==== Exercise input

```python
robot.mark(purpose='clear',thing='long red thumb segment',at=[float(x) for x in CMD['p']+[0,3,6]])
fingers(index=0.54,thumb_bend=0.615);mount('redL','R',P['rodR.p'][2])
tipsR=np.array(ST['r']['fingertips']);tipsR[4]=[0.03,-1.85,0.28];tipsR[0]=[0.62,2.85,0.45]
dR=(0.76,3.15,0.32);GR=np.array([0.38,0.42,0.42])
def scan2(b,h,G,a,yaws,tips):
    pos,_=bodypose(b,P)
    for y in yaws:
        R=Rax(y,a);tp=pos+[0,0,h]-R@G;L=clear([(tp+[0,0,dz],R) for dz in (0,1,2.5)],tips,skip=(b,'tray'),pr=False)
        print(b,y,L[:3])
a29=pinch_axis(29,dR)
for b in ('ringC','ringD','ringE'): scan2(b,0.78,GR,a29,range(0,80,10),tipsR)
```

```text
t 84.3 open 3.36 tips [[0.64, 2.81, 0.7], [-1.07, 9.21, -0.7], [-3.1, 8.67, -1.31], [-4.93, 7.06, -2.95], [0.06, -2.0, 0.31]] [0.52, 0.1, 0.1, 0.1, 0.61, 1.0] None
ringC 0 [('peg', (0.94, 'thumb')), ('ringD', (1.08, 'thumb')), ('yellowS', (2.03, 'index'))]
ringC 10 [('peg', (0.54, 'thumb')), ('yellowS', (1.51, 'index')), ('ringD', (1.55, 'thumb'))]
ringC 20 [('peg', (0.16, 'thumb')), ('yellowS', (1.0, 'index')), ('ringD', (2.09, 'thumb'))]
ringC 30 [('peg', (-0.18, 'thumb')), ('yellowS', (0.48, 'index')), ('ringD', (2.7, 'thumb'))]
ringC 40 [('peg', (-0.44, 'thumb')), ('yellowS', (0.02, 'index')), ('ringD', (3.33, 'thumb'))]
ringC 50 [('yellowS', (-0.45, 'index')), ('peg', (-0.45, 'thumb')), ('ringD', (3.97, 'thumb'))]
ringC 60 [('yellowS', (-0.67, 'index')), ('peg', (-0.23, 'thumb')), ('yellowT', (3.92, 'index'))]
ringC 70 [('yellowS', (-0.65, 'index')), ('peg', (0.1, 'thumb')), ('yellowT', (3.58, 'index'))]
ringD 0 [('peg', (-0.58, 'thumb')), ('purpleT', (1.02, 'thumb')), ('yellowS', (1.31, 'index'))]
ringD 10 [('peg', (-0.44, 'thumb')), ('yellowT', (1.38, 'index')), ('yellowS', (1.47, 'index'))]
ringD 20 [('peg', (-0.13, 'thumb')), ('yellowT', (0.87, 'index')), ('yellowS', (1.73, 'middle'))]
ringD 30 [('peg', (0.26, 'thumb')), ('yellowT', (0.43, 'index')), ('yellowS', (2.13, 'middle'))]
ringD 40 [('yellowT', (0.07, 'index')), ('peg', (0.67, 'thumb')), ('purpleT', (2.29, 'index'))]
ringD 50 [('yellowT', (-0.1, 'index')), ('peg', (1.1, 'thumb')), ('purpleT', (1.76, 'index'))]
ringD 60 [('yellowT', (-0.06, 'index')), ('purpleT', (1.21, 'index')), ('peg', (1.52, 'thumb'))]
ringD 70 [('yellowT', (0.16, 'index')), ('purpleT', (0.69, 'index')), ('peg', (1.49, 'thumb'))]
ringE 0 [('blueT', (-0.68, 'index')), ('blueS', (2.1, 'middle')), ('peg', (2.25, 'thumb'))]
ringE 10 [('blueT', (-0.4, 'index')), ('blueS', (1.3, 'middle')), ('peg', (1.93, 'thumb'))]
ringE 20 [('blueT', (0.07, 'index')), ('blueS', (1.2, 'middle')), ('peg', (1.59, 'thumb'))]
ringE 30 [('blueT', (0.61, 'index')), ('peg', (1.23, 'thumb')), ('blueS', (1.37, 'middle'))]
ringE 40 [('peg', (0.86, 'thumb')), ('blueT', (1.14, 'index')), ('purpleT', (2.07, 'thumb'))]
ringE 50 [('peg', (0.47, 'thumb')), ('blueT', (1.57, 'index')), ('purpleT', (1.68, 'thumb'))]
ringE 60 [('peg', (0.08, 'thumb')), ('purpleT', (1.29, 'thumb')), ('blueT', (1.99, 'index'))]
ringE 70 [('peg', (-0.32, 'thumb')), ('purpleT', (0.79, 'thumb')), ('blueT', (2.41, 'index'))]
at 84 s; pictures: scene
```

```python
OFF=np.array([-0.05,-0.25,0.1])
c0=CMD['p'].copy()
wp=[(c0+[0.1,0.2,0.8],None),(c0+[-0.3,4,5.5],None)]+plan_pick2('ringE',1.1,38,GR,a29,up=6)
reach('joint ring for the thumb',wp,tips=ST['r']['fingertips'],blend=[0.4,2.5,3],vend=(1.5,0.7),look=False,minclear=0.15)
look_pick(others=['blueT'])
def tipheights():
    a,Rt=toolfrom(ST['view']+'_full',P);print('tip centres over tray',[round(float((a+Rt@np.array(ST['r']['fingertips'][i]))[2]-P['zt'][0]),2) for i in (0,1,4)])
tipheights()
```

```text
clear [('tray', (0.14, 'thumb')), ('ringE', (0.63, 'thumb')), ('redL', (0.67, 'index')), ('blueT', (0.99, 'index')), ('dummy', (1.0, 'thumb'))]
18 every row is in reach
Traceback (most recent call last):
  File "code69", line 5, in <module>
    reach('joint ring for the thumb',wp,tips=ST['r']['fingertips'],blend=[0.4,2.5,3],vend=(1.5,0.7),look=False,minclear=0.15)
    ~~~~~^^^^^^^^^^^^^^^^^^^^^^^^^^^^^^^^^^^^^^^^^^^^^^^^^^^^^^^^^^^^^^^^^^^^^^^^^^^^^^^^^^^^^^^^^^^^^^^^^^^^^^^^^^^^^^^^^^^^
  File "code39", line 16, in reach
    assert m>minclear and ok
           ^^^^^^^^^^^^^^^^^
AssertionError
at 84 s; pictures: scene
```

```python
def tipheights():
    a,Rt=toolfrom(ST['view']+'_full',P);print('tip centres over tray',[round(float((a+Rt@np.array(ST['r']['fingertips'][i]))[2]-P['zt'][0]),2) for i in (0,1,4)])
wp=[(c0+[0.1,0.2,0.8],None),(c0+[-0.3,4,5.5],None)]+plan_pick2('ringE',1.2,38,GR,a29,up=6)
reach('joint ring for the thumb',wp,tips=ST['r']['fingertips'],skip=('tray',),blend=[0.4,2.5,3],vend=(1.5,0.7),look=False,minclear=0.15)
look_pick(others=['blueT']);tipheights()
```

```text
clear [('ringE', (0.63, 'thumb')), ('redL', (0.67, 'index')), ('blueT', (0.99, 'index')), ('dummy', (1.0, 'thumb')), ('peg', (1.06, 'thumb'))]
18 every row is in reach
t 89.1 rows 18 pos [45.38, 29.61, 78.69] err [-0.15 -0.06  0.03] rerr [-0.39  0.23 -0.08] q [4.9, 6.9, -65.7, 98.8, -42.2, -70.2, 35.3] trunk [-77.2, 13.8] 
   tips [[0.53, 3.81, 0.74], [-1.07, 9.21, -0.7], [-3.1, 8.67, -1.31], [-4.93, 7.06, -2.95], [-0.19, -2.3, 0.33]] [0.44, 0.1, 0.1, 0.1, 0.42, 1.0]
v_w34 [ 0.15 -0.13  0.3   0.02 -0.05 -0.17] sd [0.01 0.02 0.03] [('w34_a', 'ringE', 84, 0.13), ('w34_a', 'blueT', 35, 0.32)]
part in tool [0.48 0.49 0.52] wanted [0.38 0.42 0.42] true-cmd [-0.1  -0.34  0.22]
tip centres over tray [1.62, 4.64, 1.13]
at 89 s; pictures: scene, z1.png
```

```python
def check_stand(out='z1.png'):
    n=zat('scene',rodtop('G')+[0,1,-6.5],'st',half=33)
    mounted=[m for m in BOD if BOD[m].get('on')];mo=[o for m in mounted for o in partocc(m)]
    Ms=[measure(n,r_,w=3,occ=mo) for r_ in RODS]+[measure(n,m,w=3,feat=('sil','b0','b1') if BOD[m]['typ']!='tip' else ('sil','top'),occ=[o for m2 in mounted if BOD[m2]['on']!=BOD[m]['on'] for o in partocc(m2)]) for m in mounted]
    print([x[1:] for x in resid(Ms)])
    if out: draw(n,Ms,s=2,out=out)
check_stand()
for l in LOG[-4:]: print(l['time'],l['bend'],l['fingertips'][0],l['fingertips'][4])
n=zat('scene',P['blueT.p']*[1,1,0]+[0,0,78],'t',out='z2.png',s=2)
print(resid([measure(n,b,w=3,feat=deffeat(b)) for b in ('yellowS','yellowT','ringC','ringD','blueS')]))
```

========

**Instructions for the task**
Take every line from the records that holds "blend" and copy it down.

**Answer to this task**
reach('joint ring for the thumb',wp,tips=ST['r']['fingertips'],blend=[0.4,2.5,3],vend=(1.5,0.7),look=False,minclear=0.15)
    reach('joint ring for the thumb',wp,tips=ST['r']['fingertips'],blend=[0.4,2.5,3],vend=(1.5,0.7),look=False,minclear=0.15)
reach('joint ring for the thumb',wp,tips=ST['r']['fingertips'],skip=('tray',),blend=[0.4,2.5,3],vend=(1.5,0.7),look=False,minclear=0.15)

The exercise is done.